If proof were needed of just how skittish investors are these days, it was clearly presented in New York on Wednesday night. No sooner had the US Federal Reserve jolted markets by announcing late in the day that it would be buying $300billion of long-term Treasury Bills, than the price of gold contracts for April delivery jumped by almost six percent from $888.70 an ounce to $940.10 according to the Wall Street Journal.
Admittedly the jump was in thin, after-hours trading. Investors were spooked and fearful that the Fed's purchases would further push down interest rates, leading to a further weakening of the dollar. The greenback tumbled against most other major currencies, and gold rose as individuals scampered to the metal that is often seen as a safe haven.
Whether the mid-week jump will be sustained when markets have absorbed the full implications of the Fed's move - injecting more liquidity into the banking system to prime the real economy's pumps - remains to be seen. It is well known that the Fed is targeting an additional trillion dollars injection into the nation's money supply by purchasing mortgage-backed securities. But the planned purchase of Treasuries took the markets by complete surprise.
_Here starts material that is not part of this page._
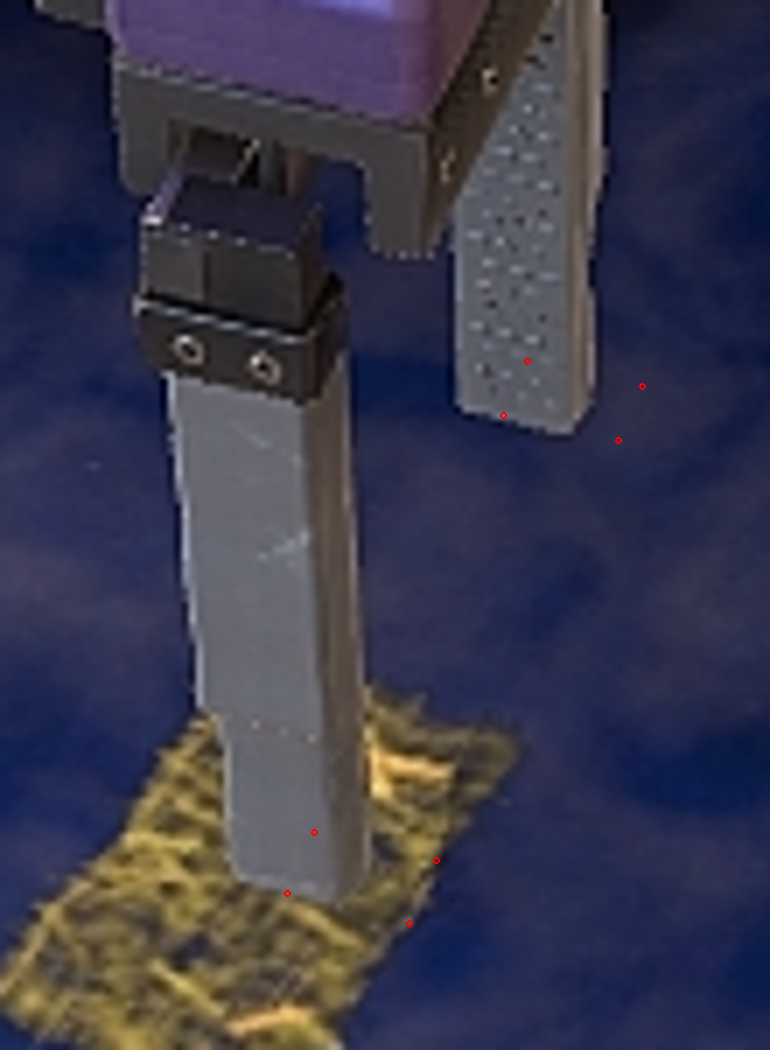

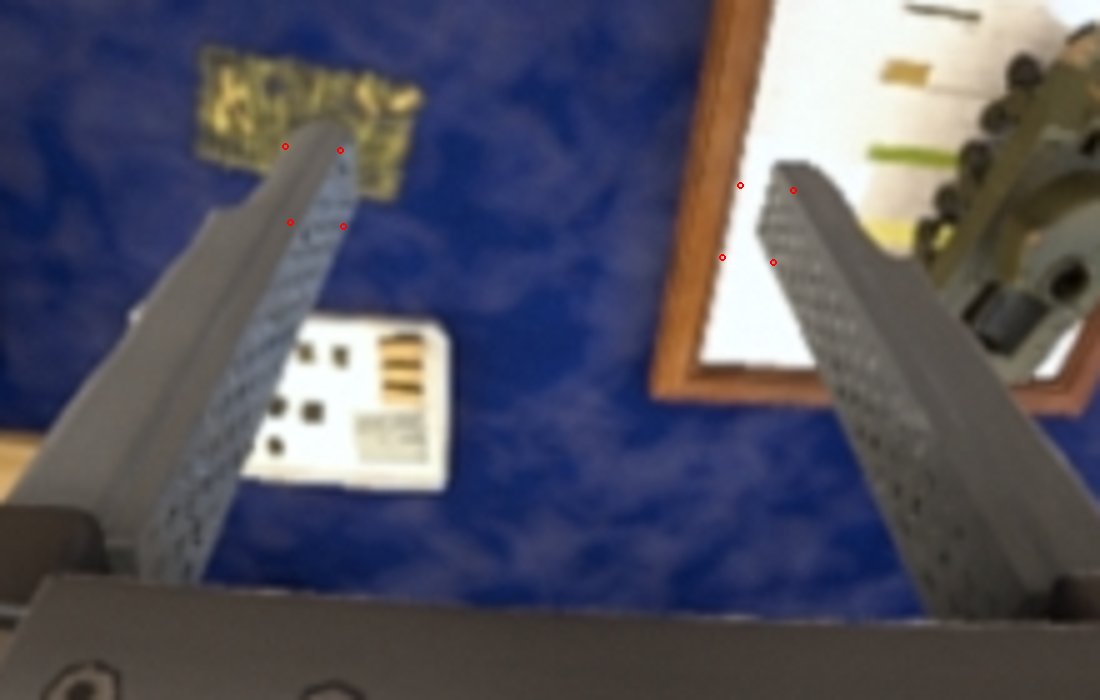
Fundamentally, the gold market had been consolidating, moving fairly sedately down from last year's $1,030 price peak. On the one hand we have had the likes of Citigroup reckoning that gold markets will remain robust driven by investment demand while economic uncertainties persist.
On the other hand, Neil Meader, Philip Newman and Gargi Shah - all of London-based metals consultancy GFMS - have pointed to a structural decline in gold jewellery demand in the developed economies and of dishoarding in developing economies such as Turkey and India where individuals are selling scrap gold to cover household expenses.
As for South Africa's gold miners - AngloGold Ashanti, Gold Fields and Harmony were confident that the improved rand-denominated revenue and profit performances of last year's final quarter would persist well into this year. And they should receive an additional boost should the Reserve Bank's efforts to cut interest rates on a more frequent basis lead to a steady reduction in the external value of the rand.
Which is all very well. But, to misquote Karl Marx whose views have lately recovered some of their popularity: There is a spectre haunting us - The spectre of inflation.
Pouring trillions into world economies might be a correct Keynesian approach to heading off recession, but it also exposes us to the risk of the sort of inflation we endured in the 1970s and 1980s. And we recall what that led to in gold.